Passava pouco das 12:00 (18:00 hora local) quando surgiram as primeiras informações do que o sexto rapaz já terá sido resgatado. Minutos após a saída da sexta criança, às 12:30 (18:30 locais) sabia-se que um sétimo rapaz tinha sido retirado e pouco depois, às 12:59 (18:59 locais) era anunciado que uma oitava pessoa tinha sido retirada de maca da caverna.

Com o cair da noite no país, o resgate foi dado como terminado para, mais uma vez, serem preparados os equipamentos necessários para concluir a operação com sucesso. Com cinco rapazes - quatro jogadores e o treinador - e quatro mergulhadores ainda presos dentro da gruta, a Tailândia (e o mundo) continuavam em suspenso.

A espera terminou esta terça-feira. Dezoito dias depois. Ao fim de 483 horas presos na caverna de Tham Luang os 13 javalis viram a luz do dia. 

Numa operação de resgate que demorou cerca de nove horas, os jogadores foram retirados primeiro e só depois o treinador. No fim, foram todos assistidos e transportados de helicóptero para o hospital.

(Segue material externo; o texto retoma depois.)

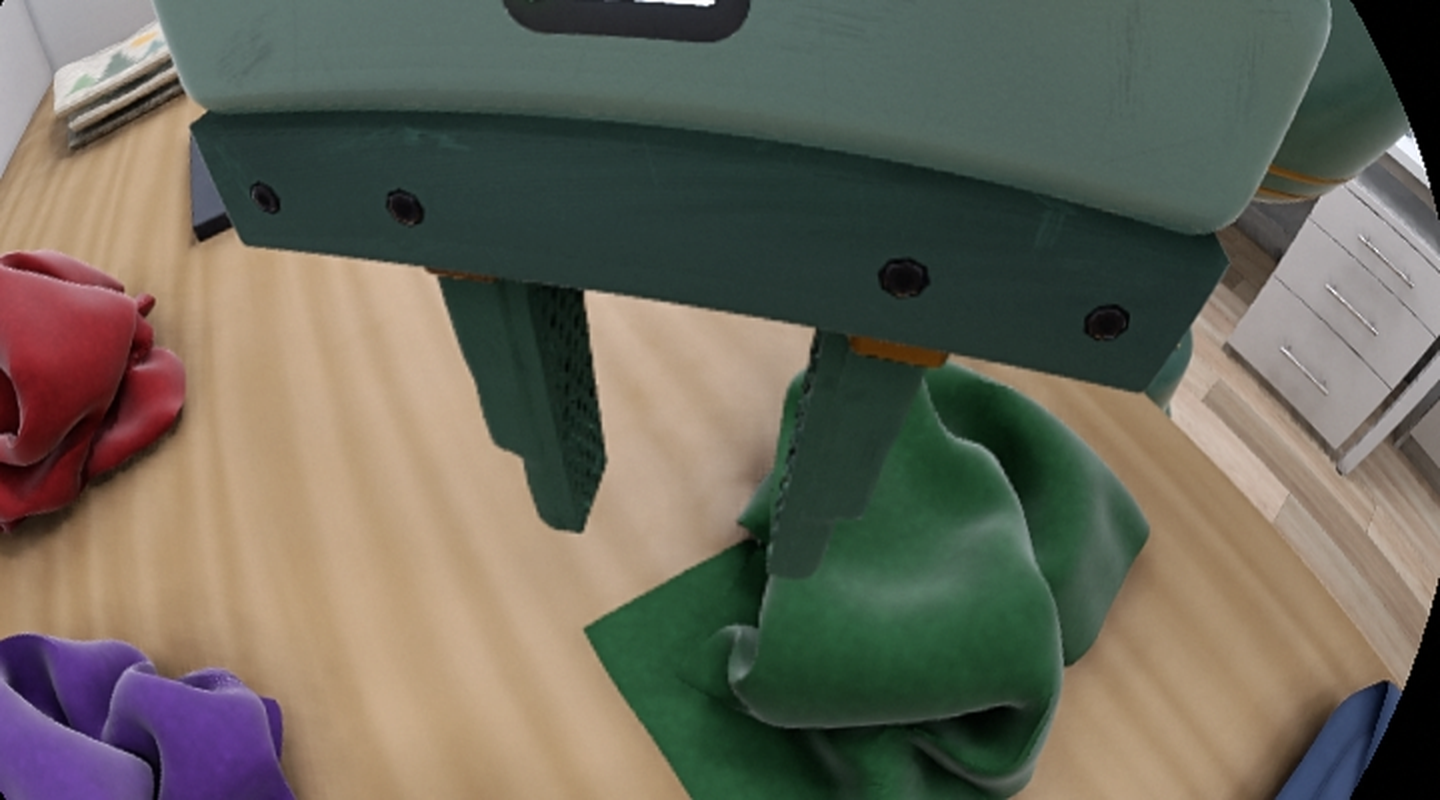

"Não sabemos se isto é um milagre, a ciência, ou outra coisa. Todos os "javalis" estão fora da gruta", escreve a marinha tailandesa, a principal responsável para o sucesso do resgate. 

Depois de salvos os 12 jogadores e o treinador faltava apenas sair da gruta a equipa de mergulhadores, entre os quais um médico. A operação seria concluída cerca das 15:30 (hora de Lisboa), 17 horas depois do início do resgate. Numa foto publicada no Facebook, a marinha anunciava que "os quatro mergulhadores da Marinha Tailandesa saiu [da gruta] de forma segura".

Pouco depois, em conferência de imprensa, Narongsak Osottanakorn, chefe da missão, anunciou que as operações tinham sido concluídas e que os rapazes estavam a salvo.

"Posso confirmar oficialmente que os rapazes foram salvos. Os pais foram a casa tomar um duche e mudar de roupa. Devem conseguir ver os filhos, esta noite, através do vidro", afirmou Osottanakorn.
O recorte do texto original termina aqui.